"You bet I wouldn't. I wouldn't be guilty of setting such an example to the timid ones at home. This is the time when every man——"
"How many buildings have you got in this part of the country?" inquired the captain, shutting his right eye and laying his finger by the side of his nose. "Have you forgot the men who took Hanson away in the night, and piled up those weeds and stuff up agin my house?"
"Well, that's so; but still I don't think they would have been bold enough to do anything to you. You are a wealthy planter, while Hanson was nothing but a common overseer, without a friend or relative in the world so far as any one knows. Did you receive the proofs this letter speaks of?"
"You bet I did," answered Beardsley, shaking his whip in the air. "My daughter got old Miss Brown to write to me just as them Pertectors of the Helpless—dog-gone the last one of 'em—said she would, and sure as you live she found another letter on the gallery, and a whole passel of stuff piled up agin the house, ready to be touched off with a match; and the very same night Mrs. Gray's overseer was carried away. When she told me all them things and begged me to come home I thought I had best come. But I don't mean to let the matter drop here, tell your folks. The fellers who wrote that letter must be hunted down and whopped like they was niggers. Did Marcy Gray do it?"

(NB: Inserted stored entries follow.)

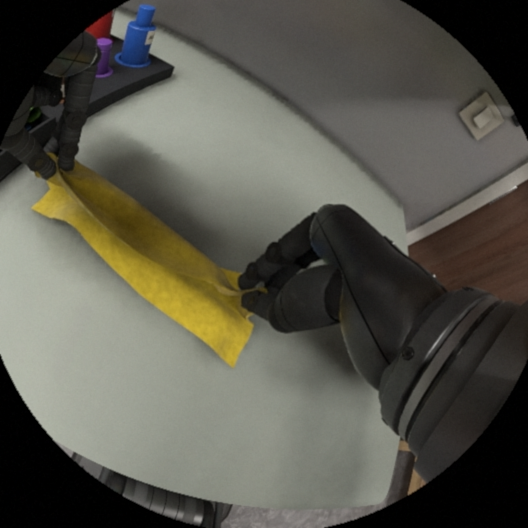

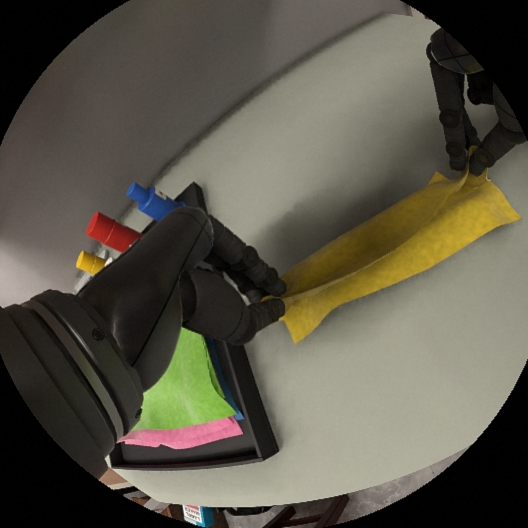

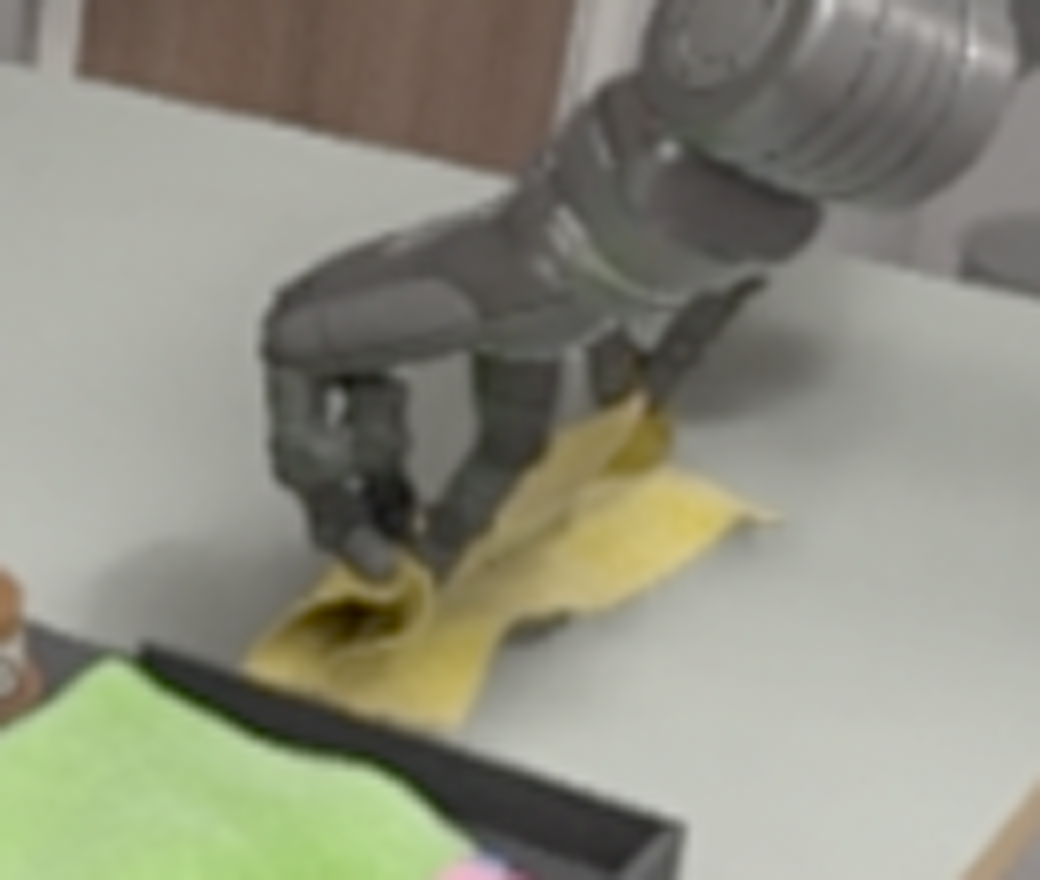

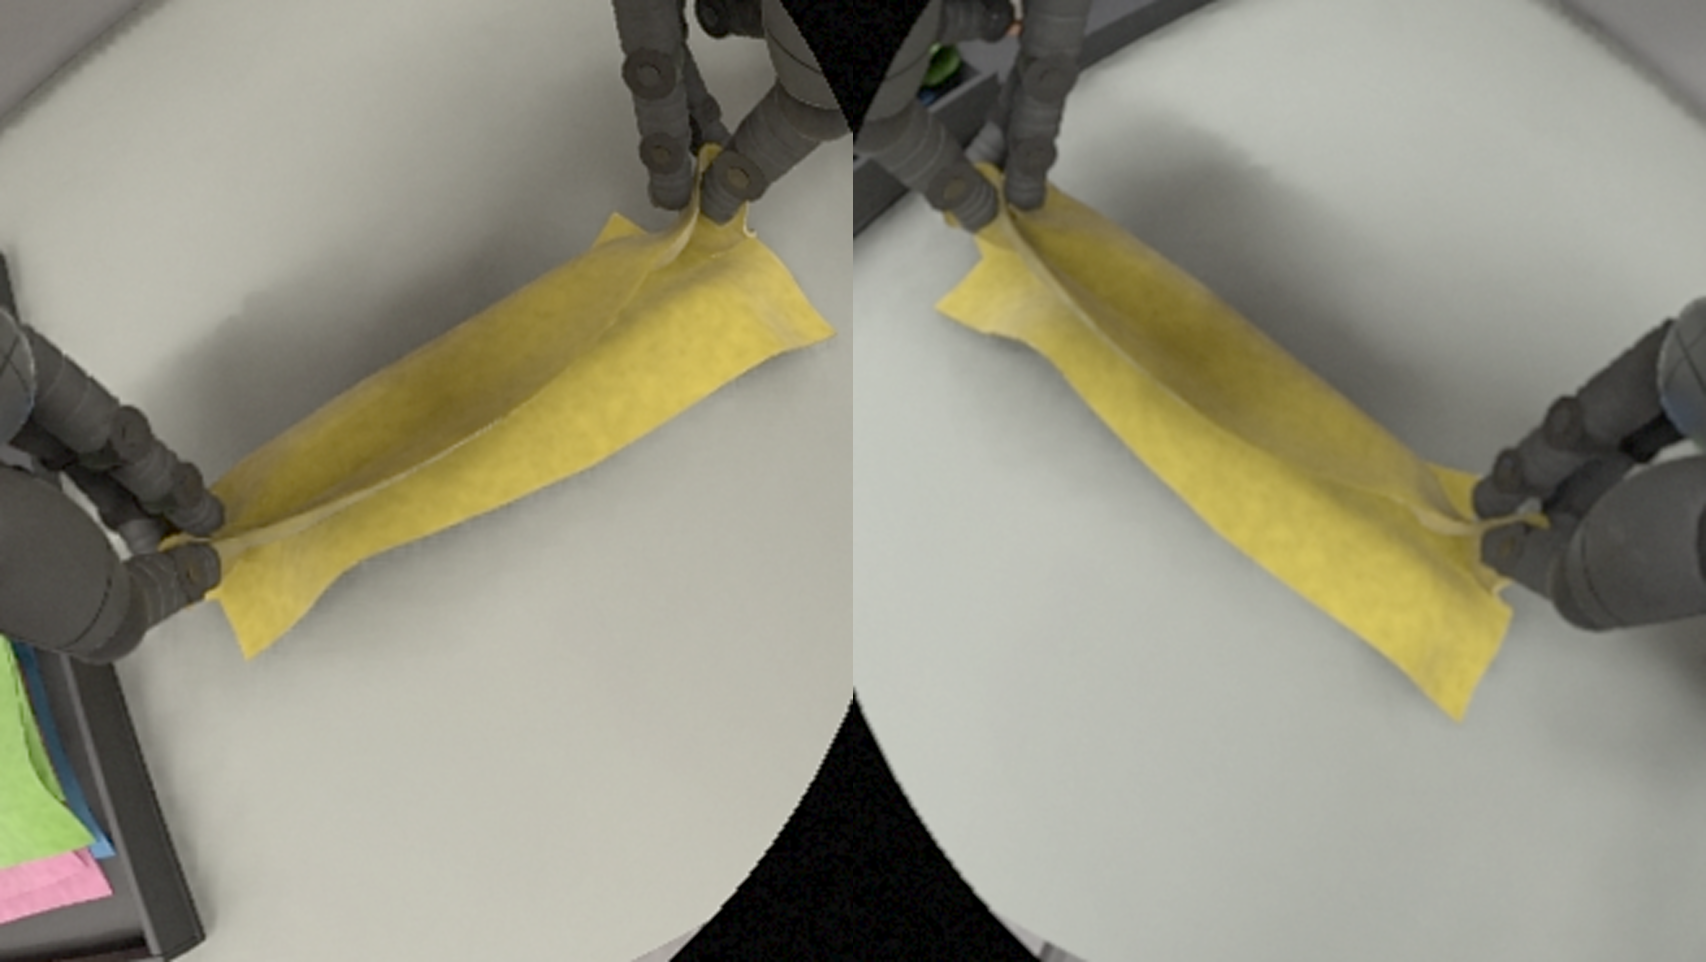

"I can't swear that he didn't," replied Tom guardedly. "But if he did, he disguised his hand so that I do not recognize it. I can't find the first letter in it that looks like Marcy's work."
Beardsley seemed disappointed as he returned the letter to his pocket and buttoned his coat, and Tom Allison certainly was. Two or three times it was on the end of his tongue to declare that Marcy was the guilty one, but he lacked the courage. He was afraid of the mysterious men who had begun to carry things with so high a hand in the settlement, for he did not know how soon they might turn their attention to him or to his father's property.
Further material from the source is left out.